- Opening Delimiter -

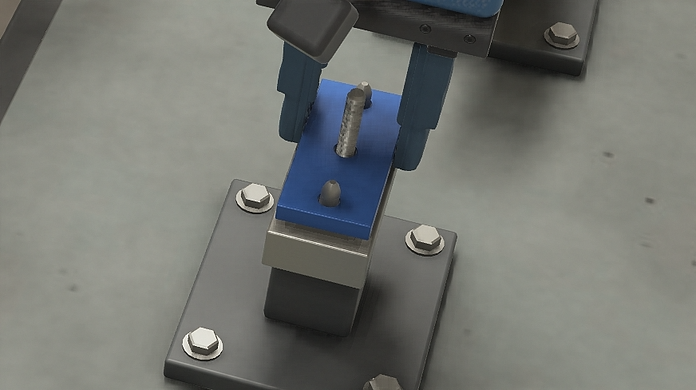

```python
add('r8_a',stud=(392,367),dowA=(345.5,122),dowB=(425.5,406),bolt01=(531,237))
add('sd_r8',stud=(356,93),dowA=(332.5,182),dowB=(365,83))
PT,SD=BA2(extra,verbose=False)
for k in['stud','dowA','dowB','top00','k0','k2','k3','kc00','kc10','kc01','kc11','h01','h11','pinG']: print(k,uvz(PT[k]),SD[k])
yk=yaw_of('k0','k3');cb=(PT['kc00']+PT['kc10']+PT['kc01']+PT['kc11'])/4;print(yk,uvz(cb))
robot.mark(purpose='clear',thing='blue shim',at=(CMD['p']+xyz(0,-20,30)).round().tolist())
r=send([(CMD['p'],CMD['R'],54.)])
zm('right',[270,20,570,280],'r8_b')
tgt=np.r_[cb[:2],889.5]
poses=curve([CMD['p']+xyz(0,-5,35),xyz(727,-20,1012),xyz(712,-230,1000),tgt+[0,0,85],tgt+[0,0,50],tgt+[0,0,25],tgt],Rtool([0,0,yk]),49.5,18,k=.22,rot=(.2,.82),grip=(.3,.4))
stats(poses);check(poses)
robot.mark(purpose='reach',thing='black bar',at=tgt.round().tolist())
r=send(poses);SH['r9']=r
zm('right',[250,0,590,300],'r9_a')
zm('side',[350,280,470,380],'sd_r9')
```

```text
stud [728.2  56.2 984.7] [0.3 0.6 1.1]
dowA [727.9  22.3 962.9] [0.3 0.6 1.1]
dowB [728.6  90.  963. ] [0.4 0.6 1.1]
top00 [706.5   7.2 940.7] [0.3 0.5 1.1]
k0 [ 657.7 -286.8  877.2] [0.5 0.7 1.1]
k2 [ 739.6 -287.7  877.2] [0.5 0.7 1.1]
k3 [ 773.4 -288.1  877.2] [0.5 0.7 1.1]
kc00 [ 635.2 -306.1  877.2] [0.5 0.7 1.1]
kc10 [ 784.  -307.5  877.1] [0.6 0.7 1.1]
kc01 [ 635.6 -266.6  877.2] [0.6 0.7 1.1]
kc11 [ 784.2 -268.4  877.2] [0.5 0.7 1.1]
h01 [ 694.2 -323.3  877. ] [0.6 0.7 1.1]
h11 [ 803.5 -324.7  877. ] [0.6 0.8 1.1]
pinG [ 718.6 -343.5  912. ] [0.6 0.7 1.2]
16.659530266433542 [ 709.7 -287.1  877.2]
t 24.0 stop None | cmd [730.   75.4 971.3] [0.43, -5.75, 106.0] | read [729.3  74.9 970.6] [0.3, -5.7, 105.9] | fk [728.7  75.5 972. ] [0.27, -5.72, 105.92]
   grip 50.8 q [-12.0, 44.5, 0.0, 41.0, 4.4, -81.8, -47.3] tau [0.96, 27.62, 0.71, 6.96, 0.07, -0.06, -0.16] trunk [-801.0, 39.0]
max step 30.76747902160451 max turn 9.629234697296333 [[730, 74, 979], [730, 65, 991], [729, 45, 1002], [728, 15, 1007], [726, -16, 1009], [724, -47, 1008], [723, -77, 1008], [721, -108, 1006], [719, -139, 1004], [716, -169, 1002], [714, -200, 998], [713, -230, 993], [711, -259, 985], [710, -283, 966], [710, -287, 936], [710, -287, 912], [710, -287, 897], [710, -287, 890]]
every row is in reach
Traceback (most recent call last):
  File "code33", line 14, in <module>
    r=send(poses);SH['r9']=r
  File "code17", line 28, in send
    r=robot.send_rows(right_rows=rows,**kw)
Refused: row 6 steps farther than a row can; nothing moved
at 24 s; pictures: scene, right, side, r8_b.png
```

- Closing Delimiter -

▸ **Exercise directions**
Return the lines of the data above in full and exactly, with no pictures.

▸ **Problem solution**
```python
add('r8_a',stud=(392,367),dowA=(345.5,122),dowB=(425.5,406),bolt01=(531,237))
add('sd_r8',stud=(356,93),dowA=(332.5,182),dowB=(365,83))
PT,SD=BA2(extra,verbose=False)
for k in['stud','dowA','dowB','top00','k0','k2','k3','kc00','kc10','kc01','kc11','h01','h11','pinG']: print(k,uvz(PT[k]),SD[k])
yk=yaw_of('k0','k3');cb=(PT['kc00']+PT['kc10']+PT['kc01']+PT['kc11'])/4;print(yk,uvz(cb))
robot.mark(purpose='clear',thing='blue shim',at=(CMD['p']+xyz(0,-20,30)).round().tolist())
r=send([(CMD['p'],CMD['R'],54.)])
zm('right',[270,20,570,280],'r8_b')
tgt=np.r_[cb[:2],889.5]
poses=curve([CMD['p']+xyz(0,-5,35),xyz(727,-20,1012),xyz(712,-230,1000),tgt+[0,0,85],tgt+[0,0,50],tgt+[0,0,25],tgt],Rtool([0,0,yk]),49.5,18,k=.22,rot=(.2,.82),grip=(.3,.4))
stats(poses);check(poses)
robot.mark(purpose='reach',thing='black bar',at=tgt.round().tolist())
r=send(poses);SH['r9']=r
zm('right',[250,0,590,300],'r9_a')
zm('side',[350,280,470,380],'sd_r9')
```

```text
stud [728.2  56.2 984.7] [0.3 0.6 1.1]
dowA [727.9  22.3 962.9] [0.3 0.6 1.1]
dowB [728.6  90.  963. ] [0.4 0.6 1.1]
top00 [706.5   7.2 940.7] [0.3 0.5 1.1]
k0 [ 657.7 -286.8  877.2] [0.5 0.7 1.1]
k2 [ 739.6 -287.7  877.2] [0.5 0.7 1.1]
k3 [ 773.4 -288.1  877.2] [0.5 0.7 1.1]
kc00 [ 635.2 -306.1  877.2] [0.5 0.7 1.1]
kc10 [ 784.  -307.5  877.1] [0.6 0.7 1.1]
kc01 [ 635.6 -266.6  877.2] [0.6 0.7 1.1]
kc11 [ 784.2 -268.4  877.2] [0.5 0.7 1.1]
h01 [ 694.2 -323.3  877. ] [0.6 0.7 1.1]
h11 [ 803.5 -324.7  877. ] [0.6 0.8 1.1]
pinG [ 718.6 -343.5  912. ] [0.6 0.7 1.2]
16.659530266433542 [ 709.7 -287.1  877.2]
t 24.0 stop None | cmd [730.   75.4 971.3] [0.43, -5.75, 106.0] | read [729.3  74.9 970.6] [0.3, -5.7, 105.9] | fk [728.7  75.5 972. ] [0.27, -5.72, 105.92]
   grip 50.8 q [-12.0, 44.5, 0.0, 41.0, 4.4, -81.8, -47.3] tau [0.96, 27.62, 0.71, 6.96, 0.07, -0.06, -0.16] trunk [-801.0, 39.0]
max step 30.76747902160451 max turn 9.629234697296333 [[730, 74, 979], [730, 65, 991], [729, 45, 1002], [728, 15, 1007], [726, -16, 1009], [724, -47, 1008], [723, -77, 1008], [721, -108, 1006], [719, -139, 1004], [716, -169, 1002], [714, -200, 998], [713, -230, 993], [711, -259, 985], [710, -283, 966], [710, -287, 936], [710, -287, 912], [710, -287, 897], [710, -287, 890]]
every row is in reach
Traceback (most recent call last):
  File "code33", line 14, in <module>
    r=send(poses);SH['r9']=r
  File "code17", line 28, in send
    r=robot.send_rows(right_rows=rows,**kw)
Refused: row 6 steps farther than a row can; nothing moved
at 24 s; pictures: scene, right, side, r8_b.png
```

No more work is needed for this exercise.